A three-dimensional stratigraphic and structural model has been constructed using cored boreholes to evaluate Quaternary growth of a complex south-verging monocline that occurs along the northern margin of the Los Angeles basin central trough. The monocline has been proposed to be undergoing uplift and folding by active “blind” faulting. Our data indicate that growth of the northern shelf monocline continued into the early Pleistocene as evidenced by progressive basinward tilting of chronohorizons, vertical uplift of the northern shelf monocline, and subsidence in the central trough of the Los Angeles basin. However, activity slowed significantly during middle Pleistocene time. Deformation virtually ceased by the oxygen-isotope stage 9 highstand, ~320 ka. The oxygen-isotope stage 9 highstand shoreline angle along the western margin of the northern shelf is at an elevation of 41 to 44 m, constraining vertical uplift to 0.11 to 0.13 mm/yr. This value is within the range of ambient regional uplift.
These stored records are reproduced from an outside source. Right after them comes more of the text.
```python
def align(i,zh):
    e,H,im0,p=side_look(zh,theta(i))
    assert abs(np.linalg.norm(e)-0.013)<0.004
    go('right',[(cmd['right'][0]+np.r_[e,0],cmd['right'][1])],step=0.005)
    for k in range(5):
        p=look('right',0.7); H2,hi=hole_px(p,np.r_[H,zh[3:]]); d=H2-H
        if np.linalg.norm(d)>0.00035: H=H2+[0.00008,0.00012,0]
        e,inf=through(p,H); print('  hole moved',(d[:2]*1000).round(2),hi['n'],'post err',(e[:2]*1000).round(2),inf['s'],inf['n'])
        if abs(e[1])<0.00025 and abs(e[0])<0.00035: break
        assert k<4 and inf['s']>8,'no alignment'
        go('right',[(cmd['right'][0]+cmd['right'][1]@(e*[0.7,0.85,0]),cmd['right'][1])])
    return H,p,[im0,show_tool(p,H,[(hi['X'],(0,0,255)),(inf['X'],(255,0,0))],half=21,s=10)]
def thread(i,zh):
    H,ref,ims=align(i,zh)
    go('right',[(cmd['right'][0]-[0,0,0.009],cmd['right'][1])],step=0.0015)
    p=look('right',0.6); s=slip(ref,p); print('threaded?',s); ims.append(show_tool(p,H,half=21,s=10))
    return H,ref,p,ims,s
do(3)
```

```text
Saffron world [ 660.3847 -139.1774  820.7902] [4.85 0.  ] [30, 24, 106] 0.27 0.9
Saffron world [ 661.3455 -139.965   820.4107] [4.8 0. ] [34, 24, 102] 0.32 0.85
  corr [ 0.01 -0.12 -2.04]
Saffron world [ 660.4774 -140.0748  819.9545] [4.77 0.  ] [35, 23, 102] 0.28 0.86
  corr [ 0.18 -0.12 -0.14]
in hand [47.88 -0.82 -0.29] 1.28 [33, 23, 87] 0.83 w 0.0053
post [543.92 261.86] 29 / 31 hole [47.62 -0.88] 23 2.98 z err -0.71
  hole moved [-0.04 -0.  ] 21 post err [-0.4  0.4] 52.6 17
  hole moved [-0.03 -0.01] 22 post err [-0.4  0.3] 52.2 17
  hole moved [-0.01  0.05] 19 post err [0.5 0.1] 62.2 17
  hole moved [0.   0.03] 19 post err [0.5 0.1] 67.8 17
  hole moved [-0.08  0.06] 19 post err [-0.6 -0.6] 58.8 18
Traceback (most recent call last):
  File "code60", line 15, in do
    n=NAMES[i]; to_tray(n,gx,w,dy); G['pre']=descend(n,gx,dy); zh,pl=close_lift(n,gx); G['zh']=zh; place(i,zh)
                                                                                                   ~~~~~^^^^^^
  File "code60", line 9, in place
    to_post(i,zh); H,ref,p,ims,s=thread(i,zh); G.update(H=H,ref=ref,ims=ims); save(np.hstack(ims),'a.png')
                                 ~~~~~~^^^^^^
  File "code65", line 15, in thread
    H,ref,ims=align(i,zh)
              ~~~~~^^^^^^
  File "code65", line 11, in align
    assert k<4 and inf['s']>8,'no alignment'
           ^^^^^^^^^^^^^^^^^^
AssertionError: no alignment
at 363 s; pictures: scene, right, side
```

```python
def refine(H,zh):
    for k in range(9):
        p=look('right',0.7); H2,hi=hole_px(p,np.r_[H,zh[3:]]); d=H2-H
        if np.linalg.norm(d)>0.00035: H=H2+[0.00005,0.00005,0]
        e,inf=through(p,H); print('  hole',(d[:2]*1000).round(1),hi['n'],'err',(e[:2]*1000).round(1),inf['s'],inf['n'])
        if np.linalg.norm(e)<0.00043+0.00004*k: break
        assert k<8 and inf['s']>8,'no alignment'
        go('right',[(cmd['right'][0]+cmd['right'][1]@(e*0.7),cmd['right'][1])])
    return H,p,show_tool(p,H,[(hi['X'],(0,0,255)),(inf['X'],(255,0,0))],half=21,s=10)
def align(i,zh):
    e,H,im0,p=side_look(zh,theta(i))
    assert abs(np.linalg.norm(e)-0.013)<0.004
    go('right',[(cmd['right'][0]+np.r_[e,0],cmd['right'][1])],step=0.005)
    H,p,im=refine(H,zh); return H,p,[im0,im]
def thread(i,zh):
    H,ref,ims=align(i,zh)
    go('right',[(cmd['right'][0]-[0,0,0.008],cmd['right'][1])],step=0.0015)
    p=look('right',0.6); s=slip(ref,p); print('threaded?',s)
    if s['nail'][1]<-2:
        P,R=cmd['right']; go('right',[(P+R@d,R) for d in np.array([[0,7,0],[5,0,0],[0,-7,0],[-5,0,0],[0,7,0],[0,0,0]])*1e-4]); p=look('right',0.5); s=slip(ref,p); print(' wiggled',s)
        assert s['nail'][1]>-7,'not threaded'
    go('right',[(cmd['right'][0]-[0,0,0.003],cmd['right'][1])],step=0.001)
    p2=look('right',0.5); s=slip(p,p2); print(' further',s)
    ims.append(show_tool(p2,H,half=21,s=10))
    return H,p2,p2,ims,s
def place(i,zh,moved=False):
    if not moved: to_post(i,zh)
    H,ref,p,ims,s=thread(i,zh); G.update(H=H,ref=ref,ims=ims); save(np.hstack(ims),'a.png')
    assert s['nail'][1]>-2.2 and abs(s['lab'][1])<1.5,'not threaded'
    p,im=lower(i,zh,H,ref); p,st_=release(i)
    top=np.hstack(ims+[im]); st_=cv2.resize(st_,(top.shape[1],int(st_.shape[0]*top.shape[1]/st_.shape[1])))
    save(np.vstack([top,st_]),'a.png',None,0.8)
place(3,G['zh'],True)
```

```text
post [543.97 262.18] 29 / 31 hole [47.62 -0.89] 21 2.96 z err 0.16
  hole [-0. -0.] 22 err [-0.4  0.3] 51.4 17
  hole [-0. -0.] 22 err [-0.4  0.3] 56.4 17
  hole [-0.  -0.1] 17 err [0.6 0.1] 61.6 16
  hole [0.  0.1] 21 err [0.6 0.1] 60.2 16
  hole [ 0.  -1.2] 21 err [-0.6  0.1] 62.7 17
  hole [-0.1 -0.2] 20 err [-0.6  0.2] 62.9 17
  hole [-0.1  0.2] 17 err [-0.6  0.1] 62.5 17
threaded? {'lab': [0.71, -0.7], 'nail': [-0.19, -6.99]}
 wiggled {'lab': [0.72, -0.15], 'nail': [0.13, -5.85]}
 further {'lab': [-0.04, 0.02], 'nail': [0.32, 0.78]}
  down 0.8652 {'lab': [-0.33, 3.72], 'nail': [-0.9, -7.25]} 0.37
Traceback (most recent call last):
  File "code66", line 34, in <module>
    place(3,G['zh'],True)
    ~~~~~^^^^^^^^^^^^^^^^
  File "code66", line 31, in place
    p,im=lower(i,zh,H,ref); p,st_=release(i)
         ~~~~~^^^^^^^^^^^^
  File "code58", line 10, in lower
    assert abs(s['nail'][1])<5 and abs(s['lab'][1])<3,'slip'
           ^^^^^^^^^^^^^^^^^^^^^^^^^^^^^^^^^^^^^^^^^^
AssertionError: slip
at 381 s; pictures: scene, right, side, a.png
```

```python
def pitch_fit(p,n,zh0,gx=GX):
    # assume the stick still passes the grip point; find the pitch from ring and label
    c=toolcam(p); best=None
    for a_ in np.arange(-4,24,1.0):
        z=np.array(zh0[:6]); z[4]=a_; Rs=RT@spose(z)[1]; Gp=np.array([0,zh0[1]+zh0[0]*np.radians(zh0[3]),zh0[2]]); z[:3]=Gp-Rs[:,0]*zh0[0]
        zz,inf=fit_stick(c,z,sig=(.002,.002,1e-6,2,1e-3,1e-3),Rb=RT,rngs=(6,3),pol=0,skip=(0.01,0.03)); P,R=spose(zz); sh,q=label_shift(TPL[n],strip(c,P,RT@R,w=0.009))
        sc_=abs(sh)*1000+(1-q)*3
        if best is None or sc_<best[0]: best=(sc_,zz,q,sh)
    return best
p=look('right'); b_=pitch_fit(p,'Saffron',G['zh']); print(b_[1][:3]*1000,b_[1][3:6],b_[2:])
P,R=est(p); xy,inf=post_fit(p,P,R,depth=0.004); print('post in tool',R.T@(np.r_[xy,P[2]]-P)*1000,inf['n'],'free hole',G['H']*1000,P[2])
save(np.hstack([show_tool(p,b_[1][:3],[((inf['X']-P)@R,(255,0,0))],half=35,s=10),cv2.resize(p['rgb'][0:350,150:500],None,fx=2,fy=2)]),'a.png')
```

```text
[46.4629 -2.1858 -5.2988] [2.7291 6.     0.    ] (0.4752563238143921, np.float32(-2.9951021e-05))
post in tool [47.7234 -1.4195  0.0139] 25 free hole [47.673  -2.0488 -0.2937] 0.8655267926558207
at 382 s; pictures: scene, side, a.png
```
Recent structural interpretations using various fold models have provided long-term (Pliocene-Recent) vertical slip rate estimates of 0.26 to >1.3 mm/yr for blind thrust fault(s) inferred to underlie the monocline. These rates are a factor of 2 to an order of magnitude greater than our data allow. Deformation of Quaternary sediment instead indicates that rates of more recent compressive fault activity in this portion of the northern Los Angeles basin are considerably slower than previously proposed and may have essentially ceased. Model derived long-term deformation rates overestimate late Quaternary blind-fault activity of the northern shelf, which suggests that long-term rates may not adequately predict blind-fault activity in other areas of the basin as well. Therefore, we urge caution in applying long-term slip rates derived from blind-fault structural models to present-day seismic hazard analysis.